ACA Connects — an association representing about 500 independent broadband providers and municipalities — held a press briefing today announcing its intention to file comments with the Federal Communications Commission (FCC) on permitting and other issues, aimed at streamlining deployment of broadband infrastructure.
The comments respond to the FCC’s “Build America: Eliminating Barriers to Wireline Deployment” Notice of Inquiry, part of Chairman Brendan Carr’s broader effort to remove broadband buildout obstacles. ACA Connects is leveraging Section 253 of the Communications Act, which directs the FCC to preempt state and local requirements that prohibit or effectively prohibit telecommunications service.
According to two ACA Connects staff members — President and CEO Grant Spellmeyer and Senior Vice President of Legal and Regulatory Affairs Brian Hurley — the association’s members experience significant delays in obtaining construction permits from local governments, often with no explanation or timeline provided.

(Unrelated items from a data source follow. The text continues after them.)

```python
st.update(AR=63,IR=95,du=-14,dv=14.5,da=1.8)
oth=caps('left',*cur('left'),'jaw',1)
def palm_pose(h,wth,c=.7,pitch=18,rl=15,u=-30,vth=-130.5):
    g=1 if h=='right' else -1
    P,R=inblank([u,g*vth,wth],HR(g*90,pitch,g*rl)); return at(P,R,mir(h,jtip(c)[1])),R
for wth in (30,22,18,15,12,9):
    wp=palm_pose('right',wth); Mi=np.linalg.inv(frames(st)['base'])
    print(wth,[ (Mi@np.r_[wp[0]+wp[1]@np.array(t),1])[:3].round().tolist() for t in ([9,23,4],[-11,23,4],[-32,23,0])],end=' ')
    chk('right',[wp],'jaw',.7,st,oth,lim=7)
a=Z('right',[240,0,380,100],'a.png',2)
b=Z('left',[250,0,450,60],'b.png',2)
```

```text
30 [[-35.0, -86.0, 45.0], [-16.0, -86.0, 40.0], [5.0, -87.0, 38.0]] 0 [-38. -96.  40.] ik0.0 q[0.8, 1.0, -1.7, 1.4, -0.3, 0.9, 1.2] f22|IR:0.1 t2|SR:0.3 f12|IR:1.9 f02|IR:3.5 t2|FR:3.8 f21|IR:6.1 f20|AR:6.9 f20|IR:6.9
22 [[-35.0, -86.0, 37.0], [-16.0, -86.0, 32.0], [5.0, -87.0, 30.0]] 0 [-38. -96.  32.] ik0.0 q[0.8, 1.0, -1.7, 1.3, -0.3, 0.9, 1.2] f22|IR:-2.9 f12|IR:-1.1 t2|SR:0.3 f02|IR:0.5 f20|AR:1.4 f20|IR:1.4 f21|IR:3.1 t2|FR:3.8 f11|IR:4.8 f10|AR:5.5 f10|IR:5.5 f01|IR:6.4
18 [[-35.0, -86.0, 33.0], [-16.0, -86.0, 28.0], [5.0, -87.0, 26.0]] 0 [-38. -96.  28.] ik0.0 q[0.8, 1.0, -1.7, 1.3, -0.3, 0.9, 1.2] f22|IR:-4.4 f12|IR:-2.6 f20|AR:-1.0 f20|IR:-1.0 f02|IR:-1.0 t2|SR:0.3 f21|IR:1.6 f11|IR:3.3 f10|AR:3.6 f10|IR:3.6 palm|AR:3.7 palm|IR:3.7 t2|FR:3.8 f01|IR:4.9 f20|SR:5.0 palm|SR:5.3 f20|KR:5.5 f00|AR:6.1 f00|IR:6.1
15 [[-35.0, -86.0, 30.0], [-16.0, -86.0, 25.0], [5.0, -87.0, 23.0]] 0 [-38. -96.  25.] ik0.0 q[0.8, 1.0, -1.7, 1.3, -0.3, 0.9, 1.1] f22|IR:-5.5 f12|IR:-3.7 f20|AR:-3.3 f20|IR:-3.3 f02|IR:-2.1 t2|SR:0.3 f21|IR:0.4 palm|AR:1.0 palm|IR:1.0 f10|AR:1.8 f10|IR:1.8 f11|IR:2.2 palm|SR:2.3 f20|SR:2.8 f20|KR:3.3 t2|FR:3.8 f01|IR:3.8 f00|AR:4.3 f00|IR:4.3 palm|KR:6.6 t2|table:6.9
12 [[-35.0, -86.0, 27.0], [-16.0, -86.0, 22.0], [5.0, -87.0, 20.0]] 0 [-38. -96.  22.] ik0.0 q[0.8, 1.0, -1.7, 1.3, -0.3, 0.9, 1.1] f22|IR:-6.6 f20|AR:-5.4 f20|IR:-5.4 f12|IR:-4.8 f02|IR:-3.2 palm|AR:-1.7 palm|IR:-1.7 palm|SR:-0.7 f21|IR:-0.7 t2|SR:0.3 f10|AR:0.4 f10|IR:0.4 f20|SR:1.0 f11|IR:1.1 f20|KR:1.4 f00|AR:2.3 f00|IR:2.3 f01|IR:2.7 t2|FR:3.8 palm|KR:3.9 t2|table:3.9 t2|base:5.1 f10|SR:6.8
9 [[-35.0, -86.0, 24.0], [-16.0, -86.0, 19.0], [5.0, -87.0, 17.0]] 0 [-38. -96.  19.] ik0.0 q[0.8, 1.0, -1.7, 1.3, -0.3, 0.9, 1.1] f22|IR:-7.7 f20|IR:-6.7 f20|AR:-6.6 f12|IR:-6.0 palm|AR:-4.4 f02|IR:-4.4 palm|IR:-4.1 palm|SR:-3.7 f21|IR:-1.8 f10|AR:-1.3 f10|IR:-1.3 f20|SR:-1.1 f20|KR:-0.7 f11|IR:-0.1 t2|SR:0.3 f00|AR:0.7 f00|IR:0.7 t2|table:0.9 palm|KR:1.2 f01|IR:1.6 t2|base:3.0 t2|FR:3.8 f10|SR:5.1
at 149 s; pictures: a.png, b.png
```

In one case, a provider faced an 18-month delay while a city pursued its own competing network project. Other providers have encountered restrictions limiting permit reviews to small geographic areas, resulting in months-long delays for routine upgrades.
To address these issues, ACA Connects recommends the FCC adopt “shot clocks” that require state and local agencies to act on complete permitting applications within reasonable timeframes.
Beyond delays, ACA Connects members are grappling with unexpected, excessive permitting fees. Some communities add inspection fees after permits are already granted, while others mandate construction requirements that deviate from standard industry practices. The organization argues these fees disproportionately affect smaller providers and discourage investment in underserved areas.
ACA Connects is urging the FCC to clarify that in-kind contributions — such as free conduit or fiber service to municipal buildings — should count toward fee calculations, and local governments cannot charge multiple access fees for cable and telecommunications services offered over the same network.
ACA Connects’ comments will also address excessive construction requirements, including mandates to build infrastructure far deeper underground than industry standards require, disproportionate performance bond demands, and overly broad indemnification clauses. In some cases, providers disturbing a small section of sidewalk are required to repave entire blocks or neighborhoods.
“Our members approach these as partnerships,” said Hurley. “They go to the city manager or relevant authority and want this to be productive. But unfortunately, that’s not always the case.”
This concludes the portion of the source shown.